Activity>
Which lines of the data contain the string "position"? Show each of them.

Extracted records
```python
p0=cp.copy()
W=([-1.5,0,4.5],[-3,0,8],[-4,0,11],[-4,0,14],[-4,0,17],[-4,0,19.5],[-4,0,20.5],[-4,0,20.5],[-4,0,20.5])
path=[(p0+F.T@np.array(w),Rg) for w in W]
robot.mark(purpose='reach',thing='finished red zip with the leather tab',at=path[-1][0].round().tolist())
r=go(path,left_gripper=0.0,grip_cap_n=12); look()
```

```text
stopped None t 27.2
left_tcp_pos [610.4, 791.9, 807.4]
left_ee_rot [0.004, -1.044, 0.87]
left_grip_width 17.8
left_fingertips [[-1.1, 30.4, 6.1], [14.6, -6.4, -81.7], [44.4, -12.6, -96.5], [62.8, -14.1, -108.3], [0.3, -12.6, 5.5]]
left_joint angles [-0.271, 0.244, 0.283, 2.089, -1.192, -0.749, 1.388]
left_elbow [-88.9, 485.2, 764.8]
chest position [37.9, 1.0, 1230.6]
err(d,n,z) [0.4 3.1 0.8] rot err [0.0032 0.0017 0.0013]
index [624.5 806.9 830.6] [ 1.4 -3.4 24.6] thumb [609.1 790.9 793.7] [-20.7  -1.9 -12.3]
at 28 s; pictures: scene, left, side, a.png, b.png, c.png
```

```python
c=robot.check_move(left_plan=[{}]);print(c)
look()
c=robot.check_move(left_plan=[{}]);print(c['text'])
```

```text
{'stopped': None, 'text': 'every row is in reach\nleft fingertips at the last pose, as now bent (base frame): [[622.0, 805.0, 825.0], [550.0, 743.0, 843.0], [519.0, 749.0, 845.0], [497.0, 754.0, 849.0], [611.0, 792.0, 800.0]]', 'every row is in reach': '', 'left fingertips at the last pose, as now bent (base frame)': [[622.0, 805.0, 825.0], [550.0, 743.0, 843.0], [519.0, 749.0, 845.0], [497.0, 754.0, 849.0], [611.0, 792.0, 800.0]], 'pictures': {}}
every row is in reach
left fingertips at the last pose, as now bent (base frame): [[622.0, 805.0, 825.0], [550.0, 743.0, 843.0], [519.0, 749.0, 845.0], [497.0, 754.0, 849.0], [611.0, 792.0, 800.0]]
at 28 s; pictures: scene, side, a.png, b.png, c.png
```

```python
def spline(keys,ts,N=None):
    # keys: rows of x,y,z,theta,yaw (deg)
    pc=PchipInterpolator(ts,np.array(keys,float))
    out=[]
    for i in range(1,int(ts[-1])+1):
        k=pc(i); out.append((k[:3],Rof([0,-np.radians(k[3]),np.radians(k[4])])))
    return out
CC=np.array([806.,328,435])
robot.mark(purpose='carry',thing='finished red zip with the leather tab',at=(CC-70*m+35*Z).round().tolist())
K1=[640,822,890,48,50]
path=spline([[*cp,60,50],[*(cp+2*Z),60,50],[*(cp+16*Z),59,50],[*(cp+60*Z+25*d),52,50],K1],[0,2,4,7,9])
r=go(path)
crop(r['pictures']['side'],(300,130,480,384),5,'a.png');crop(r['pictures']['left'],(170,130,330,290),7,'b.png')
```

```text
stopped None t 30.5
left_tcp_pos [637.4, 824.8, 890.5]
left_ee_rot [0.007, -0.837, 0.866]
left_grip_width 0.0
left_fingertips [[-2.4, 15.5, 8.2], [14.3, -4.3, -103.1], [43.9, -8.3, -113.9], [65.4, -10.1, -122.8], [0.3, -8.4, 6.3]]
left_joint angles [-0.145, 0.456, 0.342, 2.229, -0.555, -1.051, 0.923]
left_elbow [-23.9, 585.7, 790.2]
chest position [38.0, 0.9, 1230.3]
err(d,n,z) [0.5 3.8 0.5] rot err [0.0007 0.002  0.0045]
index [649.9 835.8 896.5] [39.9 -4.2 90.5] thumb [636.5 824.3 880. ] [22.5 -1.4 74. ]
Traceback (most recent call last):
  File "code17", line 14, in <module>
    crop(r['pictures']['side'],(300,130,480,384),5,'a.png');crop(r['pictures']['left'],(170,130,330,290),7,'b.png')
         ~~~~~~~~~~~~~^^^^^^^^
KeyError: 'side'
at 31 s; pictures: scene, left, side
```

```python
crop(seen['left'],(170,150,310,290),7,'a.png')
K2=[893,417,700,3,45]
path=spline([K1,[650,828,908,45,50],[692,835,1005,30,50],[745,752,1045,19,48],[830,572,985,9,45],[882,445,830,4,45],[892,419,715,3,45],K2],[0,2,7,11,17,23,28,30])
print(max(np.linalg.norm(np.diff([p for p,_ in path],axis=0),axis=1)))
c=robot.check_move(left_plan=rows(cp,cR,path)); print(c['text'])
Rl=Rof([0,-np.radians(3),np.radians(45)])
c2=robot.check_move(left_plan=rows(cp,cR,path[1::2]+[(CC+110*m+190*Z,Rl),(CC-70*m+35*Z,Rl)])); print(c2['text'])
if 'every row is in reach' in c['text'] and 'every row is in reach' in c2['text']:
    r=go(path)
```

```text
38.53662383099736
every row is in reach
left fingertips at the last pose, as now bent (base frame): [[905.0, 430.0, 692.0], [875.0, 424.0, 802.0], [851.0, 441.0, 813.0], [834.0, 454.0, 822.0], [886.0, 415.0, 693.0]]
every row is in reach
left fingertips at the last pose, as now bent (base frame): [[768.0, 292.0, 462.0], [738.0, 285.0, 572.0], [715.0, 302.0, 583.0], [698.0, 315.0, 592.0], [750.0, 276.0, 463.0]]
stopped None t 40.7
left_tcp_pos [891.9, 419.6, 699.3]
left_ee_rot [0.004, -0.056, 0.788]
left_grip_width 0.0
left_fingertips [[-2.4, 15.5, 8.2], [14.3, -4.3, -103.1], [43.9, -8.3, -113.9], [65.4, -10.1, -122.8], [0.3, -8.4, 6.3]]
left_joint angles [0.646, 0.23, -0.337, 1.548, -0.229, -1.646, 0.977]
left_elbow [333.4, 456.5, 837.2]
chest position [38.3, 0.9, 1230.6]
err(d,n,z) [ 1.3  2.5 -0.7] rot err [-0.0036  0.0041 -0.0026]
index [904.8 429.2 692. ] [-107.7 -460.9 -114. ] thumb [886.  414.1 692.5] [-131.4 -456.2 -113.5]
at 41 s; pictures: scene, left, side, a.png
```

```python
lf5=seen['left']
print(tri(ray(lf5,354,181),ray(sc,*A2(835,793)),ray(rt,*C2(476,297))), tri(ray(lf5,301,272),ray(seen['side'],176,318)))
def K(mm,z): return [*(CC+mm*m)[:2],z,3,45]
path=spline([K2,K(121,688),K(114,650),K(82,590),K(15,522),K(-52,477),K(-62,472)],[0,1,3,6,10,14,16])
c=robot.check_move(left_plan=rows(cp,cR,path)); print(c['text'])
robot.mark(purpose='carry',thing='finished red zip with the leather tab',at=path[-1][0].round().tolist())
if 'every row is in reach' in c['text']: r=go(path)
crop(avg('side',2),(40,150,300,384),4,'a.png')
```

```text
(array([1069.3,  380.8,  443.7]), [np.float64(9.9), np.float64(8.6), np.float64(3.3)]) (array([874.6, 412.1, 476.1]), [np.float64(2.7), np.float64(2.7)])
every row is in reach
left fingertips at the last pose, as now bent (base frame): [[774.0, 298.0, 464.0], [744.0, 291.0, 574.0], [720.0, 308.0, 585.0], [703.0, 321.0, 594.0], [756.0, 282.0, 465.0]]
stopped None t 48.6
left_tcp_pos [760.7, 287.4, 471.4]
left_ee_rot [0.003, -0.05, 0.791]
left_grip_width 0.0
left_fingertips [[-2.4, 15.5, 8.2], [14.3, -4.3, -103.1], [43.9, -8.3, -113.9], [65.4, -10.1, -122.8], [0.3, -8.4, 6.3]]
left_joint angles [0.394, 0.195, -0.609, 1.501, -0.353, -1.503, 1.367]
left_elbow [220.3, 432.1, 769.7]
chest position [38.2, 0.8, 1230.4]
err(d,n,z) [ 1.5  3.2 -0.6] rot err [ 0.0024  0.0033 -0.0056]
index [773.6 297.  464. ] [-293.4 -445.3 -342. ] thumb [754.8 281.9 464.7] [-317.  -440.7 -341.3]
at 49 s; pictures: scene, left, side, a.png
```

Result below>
chest position [37.9, 1.0, 1230.6]
chest position [38.0, 0.9, 1230.3]
chest position [38.3, 0.9, 1230.6]
chest position [38.2, 0.8, 1230.4]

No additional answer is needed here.